К югу от Линъюньшань, за узкой протокой высится холм поменьше. На нем расположен еще один монастырь — Уюсы, существующий еще с периода Тан, а сохранившиеся в нем залы Небесных владык, Милэфо, Великого героя и Будды (Жулайдянь) были построены в период Мин — Цин. Находящиеся в зале Великого героя 3-метровые скульптуры будды, бодисатвы высшей добродетели и счастья Вэньшу (Маньчжушри) и Самантабхадры очень искусно вырезаны из камфорного дерева и покрыты позолотой.

Время меня торопит, и я заканчиваю свой вынужденно беглый осмотр, останавливаю один из проходящих автобусов и спешу на автостанцию. Увы, опоздал: последний автобус на Чэнду только что ушел, и мои надежды проехать по дорогам Чэндуской равнины провалились. Теперь нужно торопиться к последнему поезду на станцию Цзяцзян.
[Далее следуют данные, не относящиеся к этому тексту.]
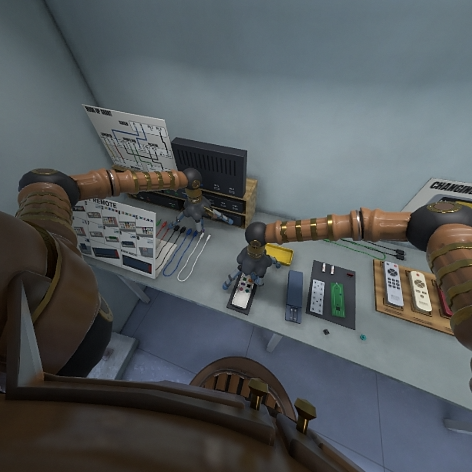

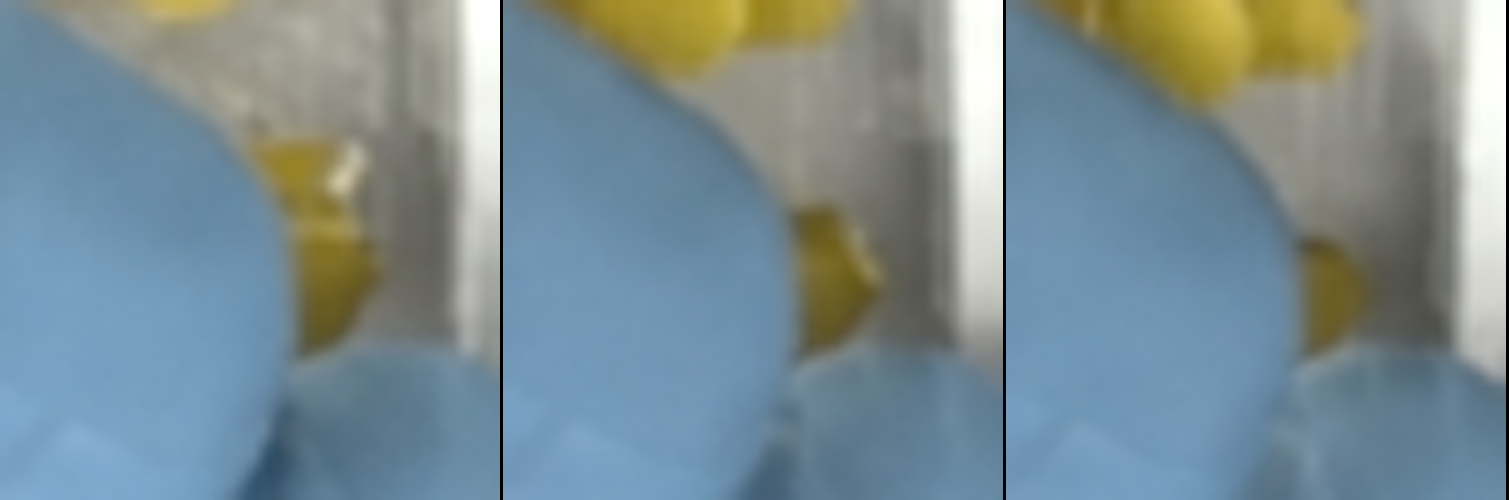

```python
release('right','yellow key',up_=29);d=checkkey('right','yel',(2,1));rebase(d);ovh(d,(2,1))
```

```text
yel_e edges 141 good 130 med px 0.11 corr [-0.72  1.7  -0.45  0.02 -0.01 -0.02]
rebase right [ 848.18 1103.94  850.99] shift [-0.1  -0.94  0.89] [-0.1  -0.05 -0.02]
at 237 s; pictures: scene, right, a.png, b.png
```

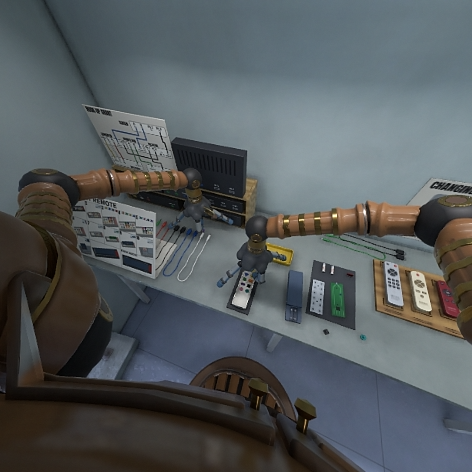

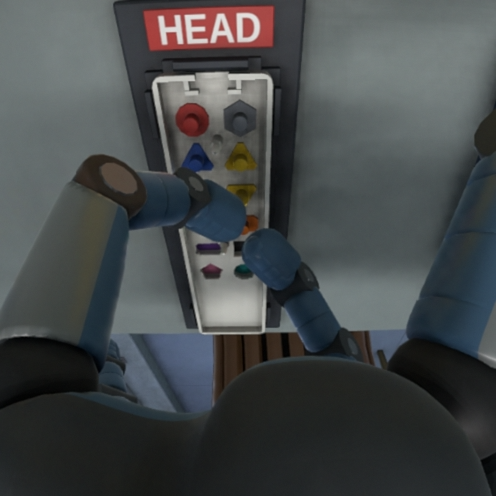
Окружающий пейзаж заметно отличается от того, что довелось наблюдать не только в бедной Гуйчжоу, но даже в плодородной западной Юньнани; дорога бежит по равнине, и кроме привычных глазу полей проплывают мимо и зеленые рощи, и покрытые свежими травами луга. Частые деревни выглядят зажиточно и преуспевающе. Местами идет пахота, и я впервые в Китае вижу на залитых водой рисовых чеках тракторы: маленькие железные мустанги, на которых восседают судорожно держащиеся за руль ковбои, норовисто прыгают, трясутся, переваливаются с боку на бок, пробираясь от бровки до бровки в грязно-бурой воде. А рядом уже ярко и сочно зеленеют прямоугольники рисовой рассады, золотится спелая пшеница. Прямо у обочины машут цепами крестьянки, обмолачивая собранный урожай.

Среди таких же разноликих полей лежит железнодорожная станция Цзяцзян. Отвыкший от комфортабельного проезда и измотанный переездами и перебежками последних дней, не сразу верю в удачу, когда кассир совершенно обыденным голосом предлагает «мягкий сидячий». Но оцепенение быстро проходит, и вот я уже в кресле весьма кстати прицепленного к составу дополнительного мягкого вагона. Два часа пути — и новая, доселе неизвестная страница путешествия — г. Чэнду.

Столица царства Шу

Чэндуский вокзал, новый и чистый снаружи и уже изрядно потертый внутри, так же шумен, тороплив и суетен, как вокзалы всех больших городов. На широкой, просторной привокзальной площади — оживление. К выплеснувшей с поезда и томящейся в ожидании автобуса толпе пассажиров лихо подруливают владельцы грузовых мотороллеров, умело переоборудованных в пассажирские, небрежно покручивая педалями, подъезжают велорикши, забирают самых нетерпеливых, выруливают на прямую, как стрела, Южную народную улицу и растворяются за чередой обрамляющих ее деревьев.